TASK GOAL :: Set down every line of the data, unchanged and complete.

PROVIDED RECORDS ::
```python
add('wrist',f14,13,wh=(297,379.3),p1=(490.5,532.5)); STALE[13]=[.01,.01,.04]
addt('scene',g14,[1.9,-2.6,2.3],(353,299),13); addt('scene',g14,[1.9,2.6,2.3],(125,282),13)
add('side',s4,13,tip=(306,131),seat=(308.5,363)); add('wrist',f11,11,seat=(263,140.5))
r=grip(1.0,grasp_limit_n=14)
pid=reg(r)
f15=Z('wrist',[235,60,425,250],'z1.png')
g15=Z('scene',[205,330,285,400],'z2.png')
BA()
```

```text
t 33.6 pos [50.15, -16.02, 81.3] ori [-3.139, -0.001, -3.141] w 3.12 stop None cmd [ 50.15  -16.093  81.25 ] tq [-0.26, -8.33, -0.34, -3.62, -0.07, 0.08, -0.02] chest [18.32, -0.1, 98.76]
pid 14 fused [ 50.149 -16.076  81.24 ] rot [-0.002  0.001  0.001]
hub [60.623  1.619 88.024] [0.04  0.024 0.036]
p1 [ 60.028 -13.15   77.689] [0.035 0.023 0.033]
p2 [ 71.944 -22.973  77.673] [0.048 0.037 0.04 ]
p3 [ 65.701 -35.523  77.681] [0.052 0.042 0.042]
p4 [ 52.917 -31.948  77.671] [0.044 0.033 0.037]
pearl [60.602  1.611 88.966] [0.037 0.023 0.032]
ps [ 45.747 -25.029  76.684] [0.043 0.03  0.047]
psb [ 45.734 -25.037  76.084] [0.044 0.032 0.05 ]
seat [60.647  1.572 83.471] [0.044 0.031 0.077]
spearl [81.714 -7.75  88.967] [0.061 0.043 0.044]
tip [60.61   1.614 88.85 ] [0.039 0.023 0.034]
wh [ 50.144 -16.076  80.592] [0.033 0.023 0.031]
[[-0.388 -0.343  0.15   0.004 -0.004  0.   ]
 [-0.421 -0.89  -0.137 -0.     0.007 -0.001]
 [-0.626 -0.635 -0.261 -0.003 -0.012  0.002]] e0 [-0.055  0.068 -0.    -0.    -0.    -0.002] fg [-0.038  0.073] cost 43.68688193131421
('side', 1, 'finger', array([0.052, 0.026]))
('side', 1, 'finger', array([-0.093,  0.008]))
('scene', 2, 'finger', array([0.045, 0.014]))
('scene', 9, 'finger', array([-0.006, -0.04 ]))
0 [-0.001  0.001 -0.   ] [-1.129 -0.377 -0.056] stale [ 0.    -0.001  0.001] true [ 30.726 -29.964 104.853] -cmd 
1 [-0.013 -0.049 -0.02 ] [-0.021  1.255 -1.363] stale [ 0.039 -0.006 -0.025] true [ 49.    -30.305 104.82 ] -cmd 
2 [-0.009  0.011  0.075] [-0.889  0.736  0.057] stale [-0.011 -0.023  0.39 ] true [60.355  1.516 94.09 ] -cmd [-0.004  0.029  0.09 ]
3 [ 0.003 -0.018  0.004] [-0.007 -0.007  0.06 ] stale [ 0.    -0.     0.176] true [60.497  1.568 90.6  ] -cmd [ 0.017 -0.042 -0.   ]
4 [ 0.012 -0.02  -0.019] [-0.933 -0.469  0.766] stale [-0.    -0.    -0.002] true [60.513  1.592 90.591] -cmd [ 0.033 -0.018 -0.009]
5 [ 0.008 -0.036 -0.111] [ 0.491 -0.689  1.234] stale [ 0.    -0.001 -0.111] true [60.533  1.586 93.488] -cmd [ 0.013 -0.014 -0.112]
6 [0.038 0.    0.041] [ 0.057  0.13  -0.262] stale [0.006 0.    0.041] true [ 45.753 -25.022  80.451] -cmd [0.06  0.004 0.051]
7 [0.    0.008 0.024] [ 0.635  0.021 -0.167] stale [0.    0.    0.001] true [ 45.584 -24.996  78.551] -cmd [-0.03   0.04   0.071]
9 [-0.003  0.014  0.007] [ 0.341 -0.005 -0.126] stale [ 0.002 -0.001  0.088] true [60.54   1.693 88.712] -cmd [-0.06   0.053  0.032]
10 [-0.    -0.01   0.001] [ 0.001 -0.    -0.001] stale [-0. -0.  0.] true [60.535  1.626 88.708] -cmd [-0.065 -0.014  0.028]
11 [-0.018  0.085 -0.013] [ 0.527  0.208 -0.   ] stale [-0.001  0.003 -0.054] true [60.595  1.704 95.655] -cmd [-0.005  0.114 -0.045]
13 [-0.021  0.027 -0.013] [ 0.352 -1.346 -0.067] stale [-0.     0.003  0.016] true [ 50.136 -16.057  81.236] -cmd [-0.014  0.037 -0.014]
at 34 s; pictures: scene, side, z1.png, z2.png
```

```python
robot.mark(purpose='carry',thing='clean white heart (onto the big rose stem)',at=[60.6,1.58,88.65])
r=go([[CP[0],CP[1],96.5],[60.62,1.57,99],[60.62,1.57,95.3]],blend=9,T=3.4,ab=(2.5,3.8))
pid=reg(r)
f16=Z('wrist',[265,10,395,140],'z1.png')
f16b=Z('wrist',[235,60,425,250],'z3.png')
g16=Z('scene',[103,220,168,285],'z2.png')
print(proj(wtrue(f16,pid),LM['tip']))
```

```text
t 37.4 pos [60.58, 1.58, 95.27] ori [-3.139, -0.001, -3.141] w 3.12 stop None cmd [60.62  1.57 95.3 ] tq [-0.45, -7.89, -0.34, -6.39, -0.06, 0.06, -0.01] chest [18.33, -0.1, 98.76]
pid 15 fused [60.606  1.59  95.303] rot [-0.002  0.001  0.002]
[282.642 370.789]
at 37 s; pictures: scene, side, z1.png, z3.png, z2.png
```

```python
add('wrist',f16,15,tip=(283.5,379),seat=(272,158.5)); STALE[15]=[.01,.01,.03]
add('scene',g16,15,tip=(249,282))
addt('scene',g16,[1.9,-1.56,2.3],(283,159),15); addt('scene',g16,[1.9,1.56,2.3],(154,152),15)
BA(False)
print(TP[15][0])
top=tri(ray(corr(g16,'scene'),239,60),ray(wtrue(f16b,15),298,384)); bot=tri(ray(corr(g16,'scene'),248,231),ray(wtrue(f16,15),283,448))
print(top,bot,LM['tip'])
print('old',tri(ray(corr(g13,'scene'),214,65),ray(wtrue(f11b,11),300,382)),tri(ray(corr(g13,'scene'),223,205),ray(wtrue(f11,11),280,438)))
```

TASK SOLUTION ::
```python
add('wrist',f14,13,wh=(297,379.3),p1=(490.5,532.5)); STALE[13]=[.01,.01,.04]
addt('scene',g14,[1.9,-2.6,2.3],(353,299),13); addt('scene',g14,[1.9,2.6,2.3],(125,282),13)
add('side',s4,13,tip=(306,131),seat=(308.5,363)); add('wrist',f11,11,seat=(263,140.5))
r=grip(1.0,grasp_limit_n=14)
pid=reg(r)
f15=Z('wrist',[235,60,425,250],'z1.png')
g15=Z('scene',[205,330,285,400],'z2.png')
BA()
```

```text
t 33.6 pos [50.15, -16.02, 81.3] ori [-3.139, -0.001, -3.141] w 3.12 stop None cmd [ 50.15  -16.093  81.25 ] tq [-0.26, -8.33, -0.34, -3.62, -0.07, 0.08, -0.02] chest [18.32, -0.1, 98.76]
pid 14 fused [ 50.149 -16.076  81.24 ] rot [-0.002  0.001  0.001]
hub [60.623  1.619 88.024] [0.04  0.024 0.036]
p1 [ 60.028 -13.15   77.689] [0.035 0.023 0.033]
p2 [ 71.944 -22.973  77.673] [0.048 0.037 0.04 ]
p3 [ 65.701 -35.523  77.681] [0.052 0.042 0.042]
p4 [ 52.917 -31.948  77.671] [0.044 0.033 0.037]
pearl [60.602  1.611 88.966] [0.037 0.023 0.032]
ps [ 45.747 -25.029  76.684] [0.043 0.03  0.047]
psb [ 45.734 -25.037  76.084] [0.044 0.032 0.05 ]
seat [60.647  1.572 83.471] [0.044 0.031 0.077]
spearl [81.714 -7.75  88.967] [0.061 0.043 0.044]
tip [60.61   1.614 88.85 ] [0.039 0.023 0.034]
wh [ 50.144 -16.076  80.592] [0.033 0.023 0.031]
[[-0.388 -0.343  0.15   0.004 -0.004  0.   ]
 [-0.421 -0.89  -0.137 -0.     0.007 -0.001]
 [-0.626 -0.635 -0.261 -0.003 -0.012  0.002]] e0 [-0.055  0.068 -0.    -0.    -0.    -0.002] fg [-0.038  0.073] cost 43.68688193131421
('side', 1, 'finger', array([0.052, 0.026]))
('side', 1, 'finger', array([-0.093,  0.008]))
('scene', 2, 'finger', array([0.045, 0.014]))
('scene', 9, 'finger', array([-0.006, -0.04 ]))
0 [-0.001  0.001 -0.   ] [-1.129 -0.377 -0.056] stale [ 0.    -0.001  0.001] true [ 30.726 -29.964 104.853] -cmd 
1 [-0.013 -0.049 -0.02 ] [-0.021  1.255 -1.363] stale [ 0.039 -0.006 -0.025] true [ 49.    -30.305 104.82 ] -cmd 
2 [-0.009  0.011  0.075] [-0.889  0.736  0.057] stale [-0.011 -0.023  0.39 ] true [60.355  1.516 94.09 ] -cmd [-0.004  0.029  0.09 ]
3 [ 0.003 -0.018  0.004] [-0.007 -0.007  0.06 ] stale [ 0.    -0.     0.176] true [60.497  1.568 90.6  ] -cmd [ 0.017 -0.042 -0.   ]
4 [ 0.012 -0.02  -0.019] [-0.933 -0.469  0.766] stale [-0.    -0.    -0.002] true [60.513  1.592 90.591] -cmd [ 0.033 -0.018 -0.009]
5 [ 0.008 -0.036 -0.111] [ 0.491 -0.689  1.234] stale [ 0.    -0.001 -0.111] true [60.533  1.586 93.488] -cmd [ 0.013 -0.014 -0.112]
6 [0.038 0.    0.041] [ 0.057  0.13  -0.262] stale [0.006 0.    0.041] true [ 45.753 -25.022  80.451] -cmd [0.06  0.004 0.051]
7 [0.    0.008 0.024] [ 0.635  0.021 -0.167] stale [0.    0.    0.001] true [ 45.584 -24.996  78.551] -cmd [-0.03   0.04   0.071]
9 [-0.003  0.014  0.007] [ 0.341 -0.005 -0.126] stale [ 0.002 -0.001  0.088] true [60.54   1.693 88.712] -cmd [-0.06   0.053  0.032]
10 [-0.    -0.01   0.001] [ 0.001 -0.    -0.001] stale [-0. -0.  0.] true [60.535  1.626 88.708] -cmd [-0.065 -0.014  0.028]
11 [-0.018  0.085 -0.013] [ 0.527  0.208 -0.   ] stale [-0.001  0.003 -0.054] true [60.595  1.704 95.655] -cmd [-0.005  0.114 -0.045]
13 [-0.021  0.027 -0.013] [ 0.352 -1.346 -0.067] stale [-0.     0.003  0.016] true [ 50.136 -16.057  81.236] -cmd [-0.014  0.037 -0.014]
at 34 s; pictures: scene, side, z1.png, z2.png
```

```python
robot.mark(purpose='carry',thing='clean white heart (onto the big rose stem)',at=[60.6,1.58,88.65])
r=go([[CP[0],CP[1],96.5],[60.62,1.57,99],[60.62,1.57,95.3]],blend=9,T=3.4,ab=(2.5,3.8))
pid=reg(r)
f16=Z('wrist',[265,10,395,140],'z1.png')
f16b=Z('wrist',[235,60,425,250],'z3.png')
g16=Z('scene',[103,220,168,285],'z2.png')
print(proj(wtrue(f16,pid),LM['tip']))
```

```text
t 37.4 pos [60.58, 1.58, 95.27] ori [-3.139, -0.001, -3.141] w 3.12 stop None cmd [60.62  1.57 95.3 ] tq [-0.45, -7.89, -0.34, -6.39, -0.06, 0.06, -0.01] chest [18.33, -0.1, 98.76]
pid 15 fused [60.606  1.59  95.303] rot [-0.002  0.001  0.002]
[282.642 370.789]
at 37 s; pictures: scene, side, z1.png, z3.png, z2.png
```

```python
add('wrist',f16,15,tip=(283.5,379),seat=(272,158.5)); STALE[15]=[.01,.01,.03]
add('scene',g16,15,tip=(249,282))
addt('scene',g16,[1.9,-1.56,2.3],(283,159),15); addt('scene',g16,[1.9,1.56,2.3],(154,152),15)
BA(False)
print(TP[15][0])
top=tri(ray(corr(g16,'scene'),239,60),ray(wtrue(f16b,15),298,384)); bot=tri(ray(corr(g16,'scene'),248,231),ray(wtrue(f16,15),283,448))
print(top,bot,LM['tip'])
print('old',tri(ray(corr(g13,'scene'),214,65),ray(wtrue(f11b,11),300,382)),tri(ray(corr(g13,'scene'),223,205),ray(wtrue(f11,11),280,438)))
```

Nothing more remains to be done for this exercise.